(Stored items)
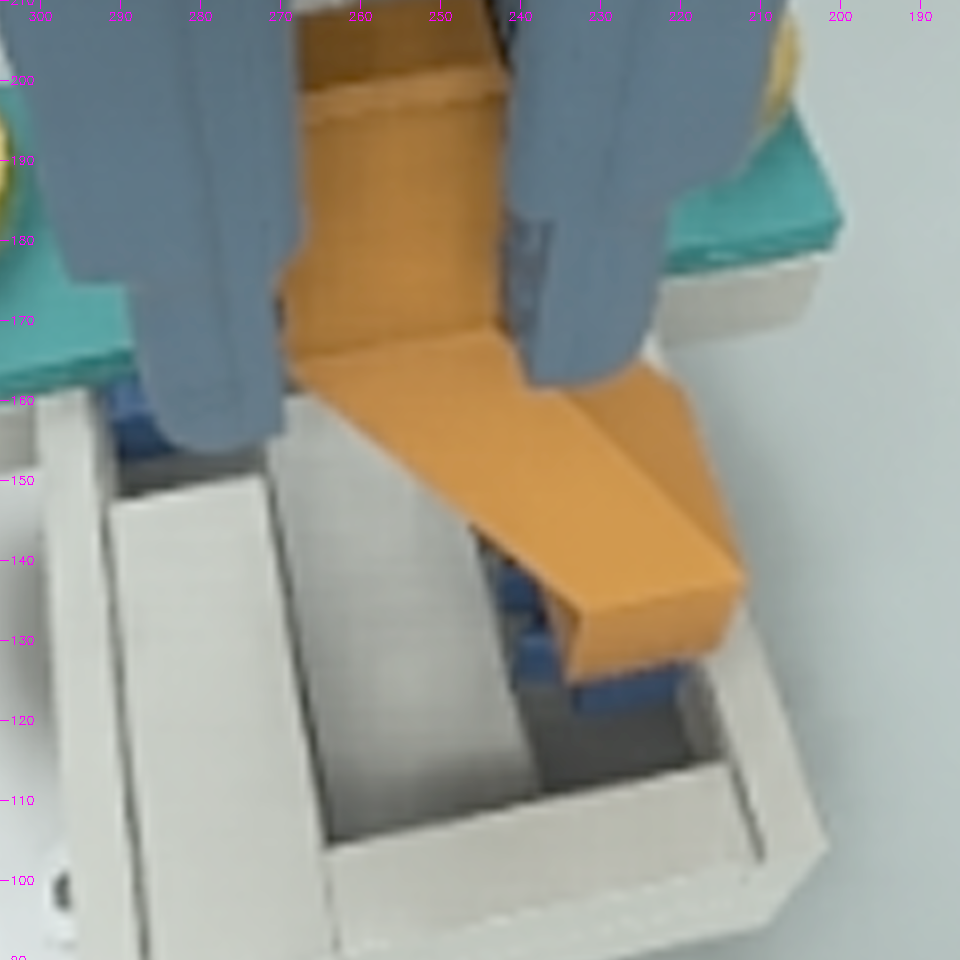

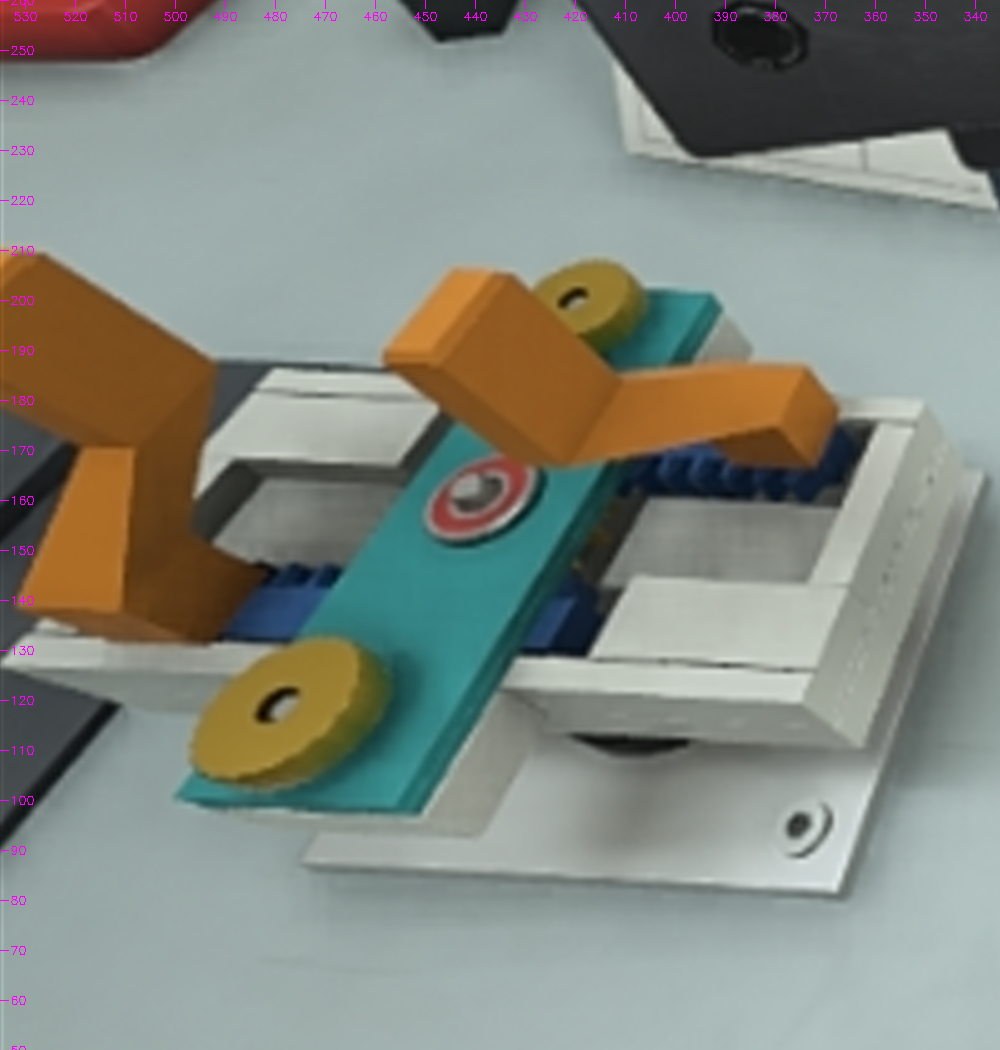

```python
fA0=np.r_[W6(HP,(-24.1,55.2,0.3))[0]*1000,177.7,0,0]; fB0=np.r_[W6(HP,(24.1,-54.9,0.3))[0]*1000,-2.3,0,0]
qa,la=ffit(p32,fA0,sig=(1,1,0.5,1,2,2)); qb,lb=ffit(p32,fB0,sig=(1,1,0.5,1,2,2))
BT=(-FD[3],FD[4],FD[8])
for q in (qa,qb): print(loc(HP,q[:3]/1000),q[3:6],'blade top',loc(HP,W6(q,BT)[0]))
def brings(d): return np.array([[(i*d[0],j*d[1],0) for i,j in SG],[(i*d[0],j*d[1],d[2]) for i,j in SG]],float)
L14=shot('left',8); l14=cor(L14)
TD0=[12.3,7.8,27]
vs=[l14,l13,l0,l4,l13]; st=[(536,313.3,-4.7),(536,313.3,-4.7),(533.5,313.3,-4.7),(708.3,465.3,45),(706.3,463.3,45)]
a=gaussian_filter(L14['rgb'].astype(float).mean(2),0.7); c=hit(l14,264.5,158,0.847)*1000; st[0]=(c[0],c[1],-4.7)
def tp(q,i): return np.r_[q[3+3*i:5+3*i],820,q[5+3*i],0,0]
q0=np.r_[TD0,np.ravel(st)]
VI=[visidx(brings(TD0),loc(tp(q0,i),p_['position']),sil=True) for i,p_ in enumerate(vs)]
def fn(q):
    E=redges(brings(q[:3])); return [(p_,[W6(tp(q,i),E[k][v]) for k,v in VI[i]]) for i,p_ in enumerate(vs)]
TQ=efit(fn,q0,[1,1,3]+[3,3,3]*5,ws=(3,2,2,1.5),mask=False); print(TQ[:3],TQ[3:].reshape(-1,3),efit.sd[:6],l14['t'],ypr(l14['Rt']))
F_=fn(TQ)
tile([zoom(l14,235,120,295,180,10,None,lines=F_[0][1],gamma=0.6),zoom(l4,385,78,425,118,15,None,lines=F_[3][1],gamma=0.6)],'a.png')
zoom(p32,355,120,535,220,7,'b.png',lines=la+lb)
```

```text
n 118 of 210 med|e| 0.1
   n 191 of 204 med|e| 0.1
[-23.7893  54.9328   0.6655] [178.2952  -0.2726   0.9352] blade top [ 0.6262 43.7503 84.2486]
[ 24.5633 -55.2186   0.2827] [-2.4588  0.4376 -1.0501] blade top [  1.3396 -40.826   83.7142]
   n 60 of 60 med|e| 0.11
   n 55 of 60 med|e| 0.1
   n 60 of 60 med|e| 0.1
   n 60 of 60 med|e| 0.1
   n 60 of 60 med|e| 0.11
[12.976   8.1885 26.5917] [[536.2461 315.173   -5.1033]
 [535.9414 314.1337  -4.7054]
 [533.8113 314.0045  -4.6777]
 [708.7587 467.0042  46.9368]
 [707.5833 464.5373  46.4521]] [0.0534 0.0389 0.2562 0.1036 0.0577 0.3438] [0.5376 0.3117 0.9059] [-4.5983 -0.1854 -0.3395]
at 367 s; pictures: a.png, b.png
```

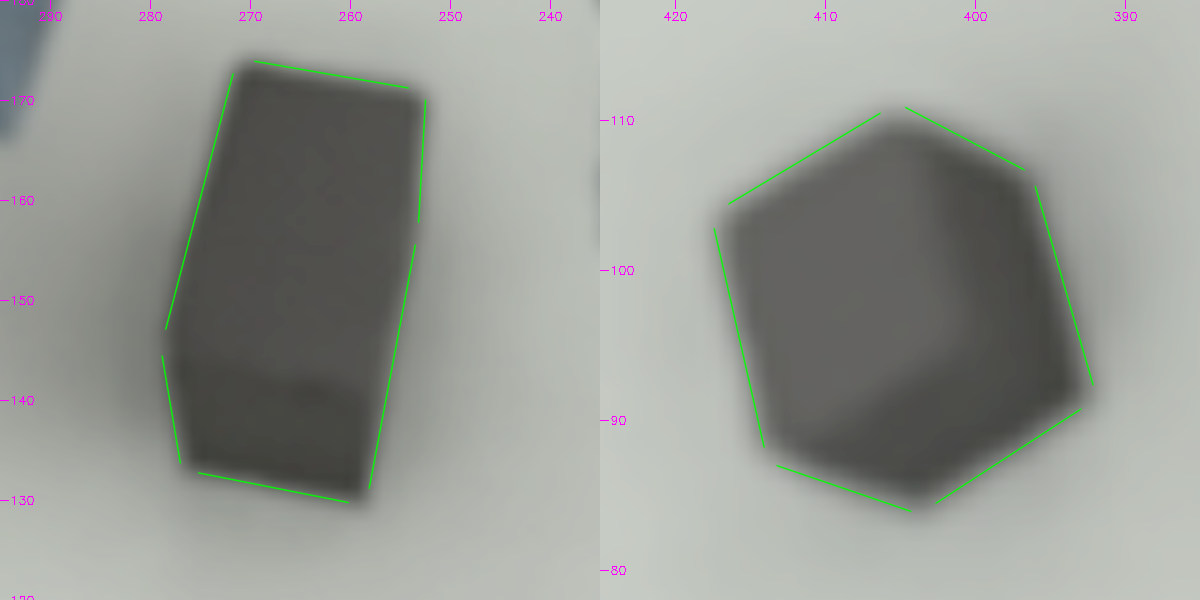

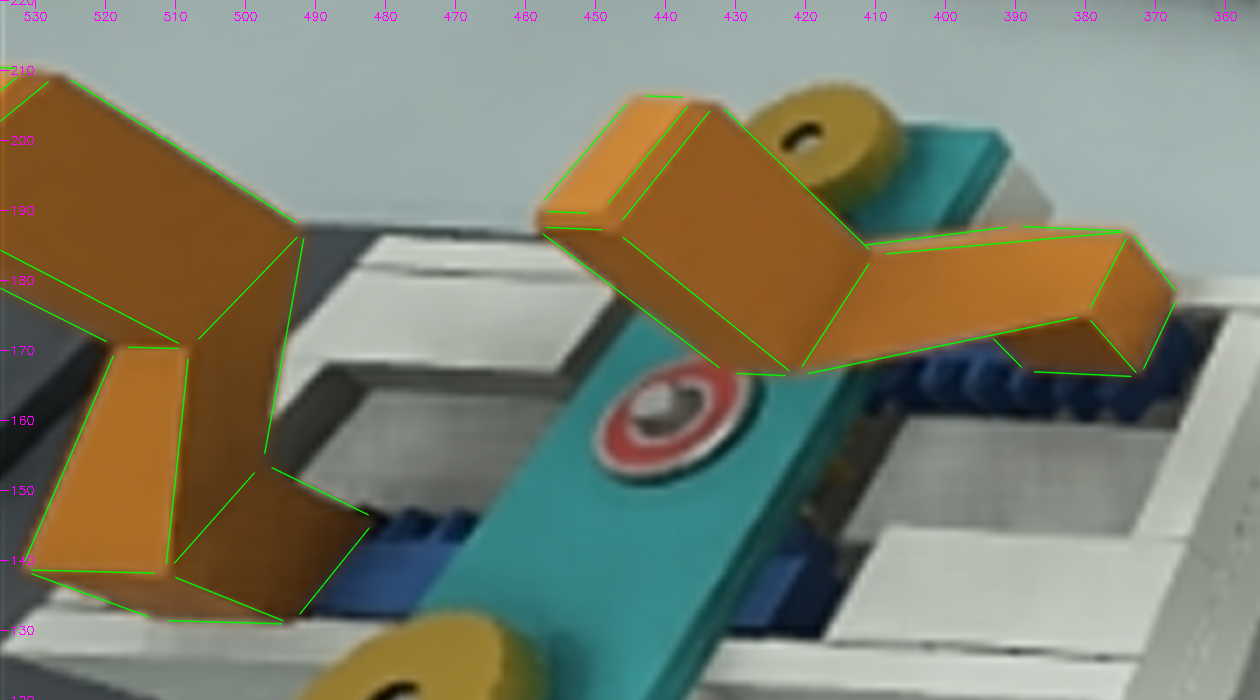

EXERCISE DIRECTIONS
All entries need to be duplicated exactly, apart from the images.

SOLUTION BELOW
```python
fA0=np.r_[W6(HP,(-24.1,55.2,0.3))[0]*1000,177.7,0,0]; fB0=np.r_[W6(HP,(24.1,-54.9,0.3))[0]*1000,-2.3,0,0]
qa,la=ffit(p32,fA0,sig=(1,1,0.5,1,2,2)); qb,lb=ffit(p32,fB0,sig=(1,1,0.5,1,2,2))
BT=(-FD[3],FD[4],FD[8])
for q in (qa,qb): print(loc(HP,q[:3]/1000),q[3:6],'blade top',loc(HP,W6(q,BT)[0]))
def brings(d): return np.array([[(i*d[0],j*d[1],0) for i,j in SG],[(i*d[0],j*d[1],d[2]) for i,j in SG]],float)
L14=shot('left',8); l14=cor(L14)
TD0=[12.3,7.8,27]
vs=[l14,l13,l0,l4,l13]; st=[(536,313.3,-4.7),(536,313.3,-4.7),(533.5,313.3,-4.7),(708.3,465.3,45),(706.3,463.3,45)]
a=gaussian_filter(L14['rgb'].astype(float).mean(2),0.7); c=hit(l14,264.5,158,0.847)*1000; st[0]=(c[0],c[1],-4.7)
def tp(q,i): return np.r_[q[3+3*i:5+3*i],820,q[5+3*i],0,0]
q0=np.r_[TD0,np.ravel(st)]
VI=[visidx(brings(TD0),loc(tp(q0,i),p_['position']),sil=True) for i,p_ in enumerate(vs)]
def fn(q):
    E=redges(brings(q[:3])); return [(p_,[W6(tp(q,i),E[k][v]) for k,v in VI[i]]) for i,p_ in enumerate(vs)]
TQ=efit(fn,q0,[1,1,3]+[3,3,3]*5,ws=(3,2,2,1.5),mask=False); print(TQ[:3],TQ[3:].reshape(-1,3),efit.sd[:6],l14['t'],ypr(l14['Rt']))
F_=fn(TQ)
tile([zoom(l14,235,120,295,180,10,None,lines=F_[0][1],gamma=0.6),zoom(l4,385,78,425,118,15,None,lines=F_[3][1],gamma=0.6)],'a.png')
zoom(p32,355,120,535,220,7,'b.png',lines=la+lb)
```

```text
n 118 of 210 med|e| 0.1
   n 191 of 204 med|e| 0.1
[-23.7893  54.9328   0.6655] [178.2952  -0.2726   0.9352] blade top [ 0.6262 43.7503 84.2486]
[ 24.5633 -55.2186   0.2827] [-2.4588  0.4376 -1.0501] blade top [  1.3396 -40.826   83.7142]
   n 60 of 60 med|e| 0.11
   n 55 of 60 med|e| 0.1
   n 60 of 60 med|e| 0.1
   n 60 of 60 med|e| 0.1
   n 60 of 60 med|e| 0.11
[12.976   8.1885 26.5917] [[536.2461 315.173   -5.1033]
 [535.9414 314.1337  -4.7054]
 [533.8113 314.0045  -4.6777]
 [708.7587 467.0042  46.9368]
 [707.5833 464.5373  46.4521]] [0.0534 0.0389 0.2562 0.1036 0.0577 0.3438] [0.5376 0.3117 0.9059] [-4.5983 -0.1854 -0.3395]
at 367 s; pictures: a.png, b.png
```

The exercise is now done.